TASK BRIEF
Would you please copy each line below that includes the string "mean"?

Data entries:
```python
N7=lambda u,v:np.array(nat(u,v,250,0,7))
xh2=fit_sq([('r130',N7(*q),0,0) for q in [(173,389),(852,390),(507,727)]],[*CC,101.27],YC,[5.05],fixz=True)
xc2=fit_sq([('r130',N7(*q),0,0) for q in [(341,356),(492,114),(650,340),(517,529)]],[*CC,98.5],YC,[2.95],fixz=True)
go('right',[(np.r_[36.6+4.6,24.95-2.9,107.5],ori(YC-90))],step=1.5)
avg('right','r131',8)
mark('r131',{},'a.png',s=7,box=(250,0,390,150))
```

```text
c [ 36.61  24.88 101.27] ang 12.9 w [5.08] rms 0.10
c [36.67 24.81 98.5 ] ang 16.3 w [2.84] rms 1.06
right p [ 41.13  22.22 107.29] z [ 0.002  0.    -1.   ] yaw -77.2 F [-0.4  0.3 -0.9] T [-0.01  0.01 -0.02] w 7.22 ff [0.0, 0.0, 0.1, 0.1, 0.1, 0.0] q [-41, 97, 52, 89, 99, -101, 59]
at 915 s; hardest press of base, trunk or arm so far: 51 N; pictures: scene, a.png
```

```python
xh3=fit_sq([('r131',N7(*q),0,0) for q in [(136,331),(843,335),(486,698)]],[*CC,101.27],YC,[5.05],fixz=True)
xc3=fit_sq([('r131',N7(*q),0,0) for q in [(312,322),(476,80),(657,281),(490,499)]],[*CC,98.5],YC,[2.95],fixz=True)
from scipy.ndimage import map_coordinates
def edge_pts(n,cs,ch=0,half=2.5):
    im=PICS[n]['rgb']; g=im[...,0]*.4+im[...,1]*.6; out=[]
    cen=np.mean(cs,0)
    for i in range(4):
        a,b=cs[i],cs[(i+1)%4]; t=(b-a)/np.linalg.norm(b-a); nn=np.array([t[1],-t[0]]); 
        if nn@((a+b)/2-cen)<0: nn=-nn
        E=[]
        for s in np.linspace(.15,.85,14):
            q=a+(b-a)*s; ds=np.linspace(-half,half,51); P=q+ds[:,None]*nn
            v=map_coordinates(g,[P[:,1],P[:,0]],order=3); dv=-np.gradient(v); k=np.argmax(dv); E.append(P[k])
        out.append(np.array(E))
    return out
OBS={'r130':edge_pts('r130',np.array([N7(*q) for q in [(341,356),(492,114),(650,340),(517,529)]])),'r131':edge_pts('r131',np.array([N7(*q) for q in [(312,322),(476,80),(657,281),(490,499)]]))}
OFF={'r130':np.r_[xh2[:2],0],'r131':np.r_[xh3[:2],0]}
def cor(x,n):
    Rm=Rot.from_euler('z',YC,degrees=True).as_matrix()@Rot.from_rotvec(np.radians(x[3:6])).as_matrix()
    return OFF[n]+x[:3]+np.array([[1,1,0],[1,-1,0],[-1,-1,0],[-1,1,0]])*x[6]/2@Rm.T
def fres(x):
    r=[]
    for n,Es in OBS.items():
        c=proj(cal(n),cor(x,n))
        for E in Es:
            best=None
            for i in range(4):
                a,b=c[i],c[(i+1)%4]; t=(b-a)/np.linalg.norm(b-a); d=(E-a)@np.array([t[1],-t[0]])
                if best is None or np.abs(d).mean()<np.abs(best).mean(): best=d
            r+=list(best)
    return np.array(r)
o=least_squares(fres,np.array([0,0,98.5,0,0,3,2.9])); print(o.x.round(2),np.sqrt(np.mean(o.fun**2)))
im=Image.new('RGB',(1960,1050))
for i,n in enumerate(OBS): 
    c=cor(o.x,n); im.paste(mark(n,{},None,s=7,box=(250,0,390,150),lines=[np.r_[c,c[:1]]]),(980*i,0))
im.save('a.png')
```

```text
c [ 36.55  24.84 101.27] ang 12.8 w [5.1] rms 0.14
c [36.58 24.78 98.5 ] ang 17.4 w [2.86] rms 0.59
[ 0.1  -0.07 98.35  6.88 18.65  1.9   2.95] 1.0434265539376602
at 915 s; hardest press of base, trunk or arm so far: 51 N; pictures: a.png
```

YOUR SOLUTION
    cen=np.mean(cs,0)
                if best is None or np.abs(d).mean()<np.abs(best).mean(): best=d
o=least_squares(fres,np.array([0,0,98.5,0,0,3,2.9])); print(o.x.round(2),np.sqrt(np.mean(o.fun**2)))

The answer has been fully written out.